Read the full column at the jump.

Sightings 3/9/09

Mainline Clergy

-- Martin E. Marty

While the number of Americans coded as "Mainline Protestant" has gone down (almost) twenty percent in (almost) fifty years, still (almost) one in five Americans and (almost) one in four voters are part of this often (almost) invisible cohort which receives (almost) no prime time or front page media and even (almost) no slot when pollsters interview and rank voters. You will see and hear more than usual about them, thanks to a Public Religion Research survey released Friday, entitled Clergy Voices: Findings from the 2008 Mainline Protestant Clergy Voices Survey. Robert P. Jones and Daniel Cox present their findings, which are active enough, but in their own way.

Until around 1960 this cluster dominated much public discourse, as it does not today. Happily, Jones and Cox don't waste any of their thirty-five pages revisiting the overdone analysis of reasons for their relative decline in size, status, and noise. Old stuff. The new stuff here is their set of findings about clergy voices and actions today (as of last August, that is). While the mainliners have enemies, mainly among conservative Protestants and think-tanks on the right, they go about their work in thousands of vital congregations and more struggling ones. Those enemies like to portray them as ideological leftists; Clergy Voices does not find them so. The word "diffuse" shows up in the reports. They have voices in public affairs, but rarely and mildly try to project or enforce social justice "dogma." Some see their limits as a result of lay reaction to leftism, but current members are not massively assaulted with radical preachments and policies.

Politicians who would organize and exploit them, as they do some other religious groups, would have difficulty doing so; constituencies vary too much by denomination, region, social class, and height of boundaries that might be used to keep members in and others out. Their members may have strong social justice commitments, but they blend them with those in other religions or in the secular order. Yes, half call themselves "liberal," because they are not afraid of the label, but a third are "conservative." Over half are Democrat-"leaning" and one-third "claim a Republican affiliation." No surprise here: More than three-quarters want the federal government to do more on the social problems front, especially in respect to environmental and health care issues. They fall into the "church-state separation" camp, and far more are worried about public officials who are too close to religious leaders than about those who are too far.

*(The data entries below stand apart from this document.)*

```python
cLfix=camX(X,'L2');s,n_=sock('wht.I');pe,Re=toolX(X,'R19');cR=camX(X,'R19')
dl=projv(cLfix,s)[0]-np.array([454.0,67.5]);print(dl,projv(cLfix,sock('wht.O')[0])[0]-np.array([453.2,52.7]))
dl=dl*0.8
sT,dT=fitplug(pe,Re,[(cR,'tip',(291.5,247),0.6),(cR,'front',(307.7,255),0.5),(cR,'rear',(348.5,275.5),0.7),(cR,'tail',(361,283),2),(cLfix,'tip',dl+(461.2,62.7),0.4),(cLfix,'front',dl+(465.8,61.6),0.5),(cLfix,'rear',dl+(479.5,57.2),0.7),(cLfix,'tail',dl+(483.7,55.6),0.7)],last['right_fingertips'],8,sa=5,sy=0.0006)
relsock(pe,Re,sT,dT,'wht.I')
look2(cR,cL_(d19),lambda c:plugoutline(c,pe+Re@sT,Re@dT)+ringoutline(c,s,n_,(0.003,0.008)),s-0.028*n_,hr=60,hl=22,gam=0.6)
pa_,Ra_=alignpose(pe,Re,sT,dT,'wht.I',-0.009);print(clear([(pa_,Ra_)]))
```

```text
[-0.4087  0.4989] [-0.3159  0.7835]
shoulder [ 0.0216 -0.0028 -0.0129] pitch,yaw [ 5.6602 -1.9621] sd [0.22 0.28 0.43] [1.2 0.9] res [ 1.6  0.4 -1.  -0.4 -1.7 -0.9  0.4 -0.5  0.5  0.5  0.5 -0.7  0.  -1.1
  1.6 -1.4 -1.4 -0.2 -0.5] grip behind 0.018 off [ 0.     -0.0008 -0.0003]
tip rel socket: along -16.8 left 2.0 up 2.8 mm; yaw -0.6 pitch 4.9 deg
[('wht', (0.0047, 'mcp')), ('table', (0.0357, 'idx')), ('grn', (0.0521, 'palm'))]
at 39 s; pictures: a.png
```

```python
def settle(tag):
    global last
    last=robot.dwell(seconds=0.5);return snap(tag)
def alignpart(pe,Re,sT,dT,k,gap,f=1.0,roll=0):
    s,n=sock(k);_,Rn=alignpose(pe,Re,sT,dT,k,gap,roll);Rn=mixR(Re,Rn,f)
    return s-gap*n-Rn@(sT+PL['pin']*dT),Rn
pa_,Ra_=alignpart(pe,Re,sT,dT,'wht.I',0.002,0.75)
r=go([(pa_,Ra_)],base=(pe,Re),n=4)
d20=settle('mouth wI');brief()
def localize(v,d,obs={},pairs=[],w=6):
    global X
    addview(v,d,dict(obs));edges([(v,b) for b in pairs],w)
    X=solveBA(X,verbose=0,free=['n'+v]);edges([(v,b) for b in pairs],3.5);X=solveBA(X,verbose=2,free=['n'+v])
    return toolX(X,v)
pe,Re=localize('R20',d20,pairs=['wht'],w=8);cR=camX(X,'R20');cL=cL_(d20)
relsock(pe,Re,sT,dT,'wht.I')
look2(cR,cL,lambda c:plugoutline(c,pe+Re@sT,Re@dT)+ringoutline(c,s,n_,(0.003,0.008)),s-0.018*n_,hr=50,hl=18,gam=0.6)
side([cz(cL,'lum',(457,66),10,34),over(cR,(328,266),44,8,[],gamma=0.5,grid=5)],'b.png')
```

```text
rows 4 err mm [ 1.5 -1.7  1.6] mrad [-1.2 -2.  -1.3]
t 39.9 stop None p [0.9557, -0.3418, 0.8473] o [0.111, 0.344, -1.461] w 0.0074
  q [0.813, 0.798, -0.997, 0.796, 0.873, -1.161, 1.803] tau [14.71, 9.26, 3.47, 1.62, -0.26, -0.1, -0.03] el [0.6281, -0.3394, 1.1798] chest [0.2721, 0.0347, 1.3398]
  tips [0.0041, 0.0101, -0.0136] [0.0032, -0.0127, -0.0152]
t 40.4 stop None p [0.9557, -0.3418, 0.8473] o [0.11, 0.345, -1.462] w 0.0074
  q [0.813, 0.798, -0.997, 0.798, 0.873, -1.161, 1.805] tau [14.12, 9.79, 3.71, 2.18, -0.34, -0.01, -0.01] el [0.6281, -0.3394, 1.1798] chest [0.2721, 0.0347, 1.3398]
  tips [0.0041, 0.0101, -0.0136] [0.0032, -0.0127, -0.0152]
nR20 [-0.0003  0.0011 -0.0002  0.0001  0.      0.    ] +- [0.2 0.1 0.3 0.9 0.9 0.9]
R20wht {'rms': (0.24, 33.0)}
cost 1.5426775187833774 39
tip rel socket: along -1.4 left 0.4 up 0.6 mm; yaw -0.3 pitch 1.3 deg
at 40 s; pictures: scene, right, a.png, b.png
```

Four out of five speak up on hunger and poverty issues but -- and this fits the stereotype -- only one-fourth "often discussed the issues of abortion and capital punishment." They are friendlier than not to gay and lesbian people, and a majority supports their rights. Clergy? Ninety-three percent are still white, eighty percent male, only twenty-nine percent believe in biblical inerrancy, almost eighty-percent say they are strongly interested in politics, but most don't preach on specific legislative or candidacy themes. They and their members pitch in on other than directly political causes and prefer broad-based works of mercy through voluntary associations in church and beyond it. On the large screen, most "are firmly opposed to the war in Iraq and most think Israel has to make greater concessions to achieve Middle East peace. That, in our reading, is the solitary issue that prompts editorial and talk-show talk. They are generally for control of guns. Maybe that's a clue to the reasoning of those who attack them: Taking on guns, they attack what may be America's real religion.

References:

Find information on the study's sponsoring agency; read the survey itself.

Martin E. Marty's biography, current projects, upcoming events, publications, and contact information.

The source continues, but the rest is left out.